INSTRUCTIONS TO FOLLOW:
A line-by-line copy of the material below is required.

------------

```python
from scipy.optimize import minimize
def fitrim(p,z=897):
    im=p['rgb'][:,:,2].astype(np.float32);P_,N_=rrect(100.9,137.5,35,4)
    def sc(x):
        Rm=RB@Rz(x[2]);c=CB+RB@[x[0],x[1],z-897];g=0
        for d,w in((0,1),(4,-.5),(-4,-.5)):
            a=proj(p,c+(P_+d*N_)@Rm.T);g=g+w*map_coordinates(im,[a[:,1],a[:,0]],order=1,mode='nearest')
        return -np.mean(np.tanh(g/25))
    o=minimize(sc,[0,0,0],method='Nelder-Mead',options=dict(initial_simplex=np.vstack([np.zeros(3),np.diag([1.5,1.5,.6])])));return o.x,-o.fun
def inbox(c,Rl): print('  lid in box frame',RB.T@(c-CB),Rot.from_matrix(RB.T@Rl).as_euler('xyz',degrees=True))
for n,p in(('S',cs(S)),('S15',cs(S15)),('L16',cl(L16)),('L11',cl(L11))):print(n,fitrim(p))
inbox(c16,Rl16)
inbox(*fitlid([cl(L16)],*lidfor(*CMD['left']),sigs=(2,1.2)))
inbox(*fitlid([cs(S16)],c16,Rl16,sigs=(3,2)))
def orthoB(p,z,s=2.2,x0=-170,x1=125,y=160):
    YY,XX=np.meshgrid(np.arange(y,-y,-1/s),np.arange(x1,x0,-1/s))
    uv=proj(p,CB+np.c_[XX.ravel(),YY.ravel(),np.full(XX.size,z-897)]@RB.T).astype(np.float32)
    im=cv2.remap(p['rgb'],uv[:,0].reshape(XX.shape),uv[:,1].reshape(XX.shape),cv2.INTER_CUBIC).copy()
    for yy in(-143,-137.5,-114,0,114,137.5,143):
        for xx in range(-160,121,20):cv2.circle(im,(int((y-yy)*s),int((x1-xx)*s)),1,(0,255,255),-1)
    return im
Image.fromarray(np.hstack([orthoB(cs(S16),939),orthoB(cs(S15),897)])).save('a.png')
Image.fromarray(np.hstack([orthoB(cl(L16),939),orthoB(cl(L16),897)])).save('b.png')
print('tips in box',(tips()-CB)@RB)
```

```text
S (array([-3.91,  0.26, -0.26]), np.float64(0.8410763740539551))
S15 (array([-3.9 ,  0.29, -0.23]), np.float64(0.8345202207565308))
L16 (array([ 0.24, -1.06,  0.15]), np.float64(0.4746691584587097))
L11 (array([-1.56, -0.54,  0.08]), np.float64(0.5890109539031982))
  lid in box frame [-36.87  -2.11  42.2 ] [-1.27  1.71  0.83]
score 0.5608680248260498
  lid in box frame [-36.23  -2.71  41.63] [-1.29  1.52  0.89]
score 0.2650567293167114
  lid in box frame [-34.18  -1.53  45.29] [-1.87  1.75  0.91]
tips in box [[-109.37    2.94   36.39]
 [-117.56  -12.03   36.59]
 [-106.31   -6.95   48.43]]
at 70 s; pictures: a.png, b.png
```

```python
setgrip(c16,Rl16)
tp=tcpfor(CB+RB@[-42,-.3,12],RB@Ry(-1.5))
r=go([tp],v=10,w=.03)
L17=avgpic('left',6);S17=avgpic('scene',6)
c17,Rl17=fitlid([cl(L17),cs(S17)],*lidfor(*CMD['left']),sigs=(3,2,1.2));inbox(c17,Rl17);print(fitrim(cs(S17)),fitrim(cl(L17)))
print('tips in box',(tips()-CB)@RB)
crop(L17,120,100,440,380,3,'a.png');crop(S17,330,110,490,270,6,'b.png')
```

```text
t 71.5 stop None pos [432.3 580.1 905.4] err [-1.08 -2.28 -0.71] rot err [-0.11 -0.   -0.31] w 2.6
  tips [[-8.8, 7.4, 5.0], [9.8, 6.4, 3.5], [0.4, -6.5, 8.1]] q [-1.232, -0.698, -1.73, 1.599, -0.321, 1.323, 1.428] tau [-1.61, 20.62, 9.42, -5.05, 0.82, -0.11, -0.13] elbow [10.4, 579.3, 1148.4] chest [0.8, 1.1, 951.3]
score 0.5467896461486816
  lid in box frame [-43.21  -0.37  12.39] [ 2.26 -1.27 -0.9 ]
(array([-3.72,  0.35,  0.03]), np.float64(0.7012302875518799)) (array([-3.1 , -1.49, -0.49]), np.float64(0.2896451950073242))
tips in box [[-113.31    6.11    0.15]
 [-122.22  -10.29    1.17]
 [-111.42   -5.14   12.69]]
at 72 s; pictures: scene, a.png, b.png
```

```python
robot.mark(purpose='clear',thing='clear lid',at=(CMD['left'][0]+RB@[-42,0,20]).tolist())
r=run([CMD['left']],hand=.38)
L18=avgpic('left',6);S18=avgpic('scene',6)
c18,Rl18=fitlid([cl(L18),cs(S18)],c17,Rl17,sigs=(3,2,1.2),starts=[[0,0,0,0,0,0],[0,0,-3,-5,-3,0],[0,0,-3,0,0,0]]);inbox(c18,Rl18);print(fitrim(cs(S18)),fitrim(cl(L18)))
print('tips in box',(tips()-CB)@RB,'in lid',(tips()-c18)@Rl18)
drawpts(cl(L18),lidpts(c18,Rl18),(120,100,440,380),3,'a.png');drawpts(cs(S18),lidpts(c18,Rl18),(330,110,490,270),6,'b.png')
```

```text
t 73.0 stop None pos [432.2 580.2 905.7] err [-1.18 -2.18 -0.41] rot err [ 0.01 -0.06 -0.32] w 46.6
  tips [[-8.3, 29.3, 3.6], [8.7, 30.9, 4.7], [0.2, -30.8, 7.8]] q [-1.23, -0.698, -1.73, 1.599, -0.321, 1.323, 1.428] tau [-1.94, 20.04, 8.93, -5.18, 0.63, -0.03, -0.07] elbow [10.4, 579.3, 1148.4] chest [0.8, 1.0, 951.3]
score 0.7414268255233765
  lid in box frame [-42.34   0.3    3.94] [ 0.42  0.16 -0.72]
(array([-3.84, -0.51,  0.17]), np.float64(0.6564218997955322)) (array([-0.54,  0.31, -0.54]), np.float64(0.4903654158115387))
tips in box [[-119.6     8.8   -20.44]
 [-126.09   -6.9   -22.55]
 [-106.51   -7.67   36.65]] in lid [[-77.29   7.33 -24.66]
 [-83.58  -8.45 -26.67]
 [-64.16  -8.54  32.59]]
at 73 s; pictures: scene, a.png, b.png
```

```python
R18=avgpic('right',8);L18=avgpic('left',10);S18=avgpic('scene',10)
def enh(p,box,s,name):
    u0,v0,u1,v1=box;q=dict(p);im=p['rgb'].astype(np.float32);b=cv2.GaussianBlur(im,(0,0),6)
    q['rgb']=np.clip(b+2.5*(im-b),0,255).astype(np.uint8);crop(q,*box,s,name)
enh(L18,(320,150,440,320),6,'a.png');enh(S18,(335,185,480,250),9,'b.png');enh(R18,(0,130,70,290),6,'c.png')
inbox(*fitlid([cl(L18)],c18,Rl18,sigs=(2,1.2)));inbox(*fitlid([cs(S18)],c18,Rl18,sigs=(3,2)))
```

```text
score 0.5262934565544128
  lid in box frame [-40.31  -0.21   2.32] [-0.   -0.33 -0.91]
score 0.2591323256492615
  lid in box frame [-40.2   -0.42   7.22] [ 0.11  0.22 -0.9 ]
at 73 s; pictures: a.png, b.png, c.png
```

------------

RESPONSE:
```python
from scipy.optimize import minimize
def fitrim(p,z=897):
    im=p['rgb'][:,:,2].astype(np.float32);P_,N_=rrect(100.9,137.5,35,4)
    def sc(x):
        Rm=RB@Rz(x[2]);c=CB+RB@[x[0],x[1],z-897];g=0
        for d,w in((0,1),(4,-.5),(-4,-.5)):
            a=proj(p,c+(P_+d*N_)@Rm.T);g=g+w*map_coordinates(im,[a[:,1],a[:,0]],order=1,mode='nearest')
        return -np.mean(np.tanh(g/25))
    o=minimize(sc,[0,0,0],method='Nelder-Mead',options=dict(initial_simplex=np.vstack([np.zeros(3),np.diag([1.5,1.5,.6])])));return o.x,-o.fun
def inbox(c,Rl): print('  lid in box frame',RB.T@(c-CB),Rot.from_matrix(RB.T@Rl).as_euler('xyz',degrees=True))
for n,p in(('S',cs(S)),('S15',cs(S15)),('L16',cl(L16)),('L11',cl(L11))):print(n,fitrim(p))
inbox(c16,Rl16)
inbox(*fitlid([cl(L16)],*lidfor(*CMD['left']),sigs=(2,1.2)))
inbox(*fitlid([cs(S16)],c16,Rl16,sigs=(3,2)))
def orthoB(p,z,s=2.2,x0=-170,x1=125,y=160):
    YY,XX=np.meshgrid(np.arange(y,-y,-1/s),np.arange(x1,x0,-1/s))
    uv=proj(p,CB+np.c_[XX.ravel(),YY.ravel(),np.full(XX.size,z-897)]@RB.T).astype(np.float32)
    im=cv2.remap(p['rgb'],uv[:,0].reshape(XX.shape),uv[:,1].reshape(XX.shape),cv2.INTER_CUBIC).copy()
    for yy in(-143,-137.5,-114,0,114,137.5,143):
        for xx in range(-160,121,20):cv2.circle(im,(int((y-yy)*s),int((x1-xx)*s)),1,(0,255,255),-1)
    return im
Image.fromarray(np.hstack([orthoB(cs(S16),939),orthoB(cs(S15),897)])).save('a.png')
Image.fromarray(np.hstack([orthoB(cl(L16),939),orthoB(cl(L16),897)])).save('b.png')
print('tips in box',(tips()-CB)@RB)
```

```text
S (array([-3.91,  0.26, -0.26]), np.float64(0.8410763740539551))
S15 (array([-3.9 ,  0.29, -0.23]), np.float64(0.8345202207565308))
L16 (array([ 0.24, -1.06,  0.15]), np.float64(0.4746691584587097))
L11 (array([-1.56, -0.54,  0.08]), np.float64(0.5890109539031982))
  lid in box frame [-36.87  -2.11  42.2 ] [-1.27  1.71  0.83]
score 0.5608680248260498
  lid in box frame [-36.23  -2.71  41.63] [-1.29  1.52  0.89]
score 0.2650567293167114
  lid in box frame [-34.18  -1.53  45.29] [-1.87  1.75  0.91]
tips in box [[-109.37    2.94   36.39]
 [-117.56  -12.03   36.59]
 [-106.31   -6.95   48.43]]
at 70 s; pictures: a.png, b.png
```

```python
setgrip(c16,Rl16)
tp=tcpfor(CB+RB@[-42,-.3,12],RB@Ry(-1.5))
r=go([tp],v=10,w=.03)
L17=avgpic('left',6);S17=avgpic('scene',6)
c17,Rl17=fitlid([cl(L17),cs(S17)],*lidfor(*CMD['left']),sigs=(3,2,1.2));inbox(c17,Rl17);print(fitrim(cs(S17)),fitrim(cl(L17)))
print('tips in box',(tips()-CB)@RB)
crop(L17,120,100,440,380,3,'a.png');crop(S17,330,110,490,270,6,'b.png')
```

```text
t 71.5 stop None pos [432.3 580.1 905.4] err [-1.08 -2.28 -0.71] rot err [-0.11 -0.   -0.31] w 2.6
  tips [[-8.8, 7.4, 5.0], [9.8, 6.4, 3.5], [0.4, -6.5, 8.1]] q [-1.232, -0.698, -1.73, 1.599, -0.321, 1.323, 1.428] tau [-1.61, 20.62, 9.42, -5.05, 0.82, -0.11, -0.13] elbow [10.4, 579.3, 1148.4] chest [0.8, 1.1, 951.3]
score 0.5467896461486816
  lid in box frame [-43.21  -0.37  12.39] [ 2.26 -1.27 -0.9 ]
(array([-3.72,  0.35,  0.03]), np.float64(0.7012302875518799)) (array([-3.1 , -1.49, -0.49]), np.float64(0.2896451950073242))
tips in box [[-113.31    6.11    0.15]
 [-122.22  -10.29    1.17]
 [-111.42   -5.14   12.69]]
at 72 s; pictures: scene, a.png, b.png
```

```python
robot.mark(purpose='clear',thing='clear lid',at=(CMD['left'][0]+RB@[-42,0,20]).tolist())
r=run([CMD['left']],hand=.38)
L18=avgpic('left',6);S18=avgpic('scene',6)
c18,Rl18=fitlid([cl(L18),cs(S18)],c17,Rl17,sigs=(3,2,1.2),starts=[[0,0,0,0,0,0],[0,0,-3,-5,-3,0],[0,0,-3,0,0,0]]);inbox(c18,Rl18);print(fitrim(cs(S18)),fitrim(cl(L18)))
print('tips in box',(tips()-CB)@RB,'in lid',(tips()-c18)@Rl18)
drawpts(cl(L18),lidpts(c18,Rl18),(120,100,440,380),3,'a.png');drawpts(cs(S18),lidpts(c18,Rl18),(330,110,490,270),6,'b.png')
```

```text
t 73.0 stop None pos [432.2 580.2 905.7] err [-1.18 -2.18 -0.41] rot err [ 0.01 -0.06 -0.32] w 46.6
  tips [[-8.3, 29.3, 3.6], [8.7, 30.9, 4.7], [0.2, -30.8, 7.8]] q [-1.23, -0.698, -1.73, 1.599, -0.321, 1.323, 1.428] tau [-1.94, 20.04, 8.93, -5.18, 0.63, -0.03, -0.07] elbow [10.4, 579.3, 1148.4] chest [0.8, 1.0, 951.3]
score 0.7414268255233765
  lid in box frame [-42.34   0.3    3.94] [ 0.42  0.16 -0.72]
(array([-3.84, -0.51,  0.17]), np.float64(0.6564218997955322)) (array([-0.54,  0.31, -0.54]), np.float64(0.4903654158115387))
tips in box [[-119.6     8.8   -20.44]
 [-126.09   -6.9   -22.55]
 [-106.51   -7.67   36.65]] in lid [[-77.29   7.33 -24.66]
 [-83.58  -8.45 -26.67]
 [-64.16  -8.54  32.59]]
at 73 s; pictures: scene, a.png, b.png
```

```python
R18=avgpic('right',8);L18=avgpic('left',10);S18=avgpic('scene',10)
def enh(p,box,s,name):
    u0,v0,u1,v1=box;q=dict(p);im=p['rgb'].astype(np.float32);b=cv2.GaussianBlur(im,(0,0),6)
    q['rgb']=np.clip(b+2.5*(im-b),0,255).astype(np.uint8);crop(q,*box,s,name)
enh(L18,(320,150,440,320),6,'a.png');enh(S18,(335,185,480,250),9,'b.png');enh(R18,(0,130,70,290),6,'c.png')
inbox(*fitlid([cl(L18)],c18,Rl18,sigs=(2,1.2)));inbox(*fitlid([cs(S18)],c18,Rl18,sigs=(3,2)))
```

```text
score 0.5262934565544128
  lid in box frame [-40.31  -0.21   2.32] [-0.   -0.33 -0.91]
score 0.2591323256492615
  lid in box frame [-40.2   -0.42   7.22] [ 0.11  0.22 -0.9 ]
at 73 s; pictures: a.png, b.png, c.png
```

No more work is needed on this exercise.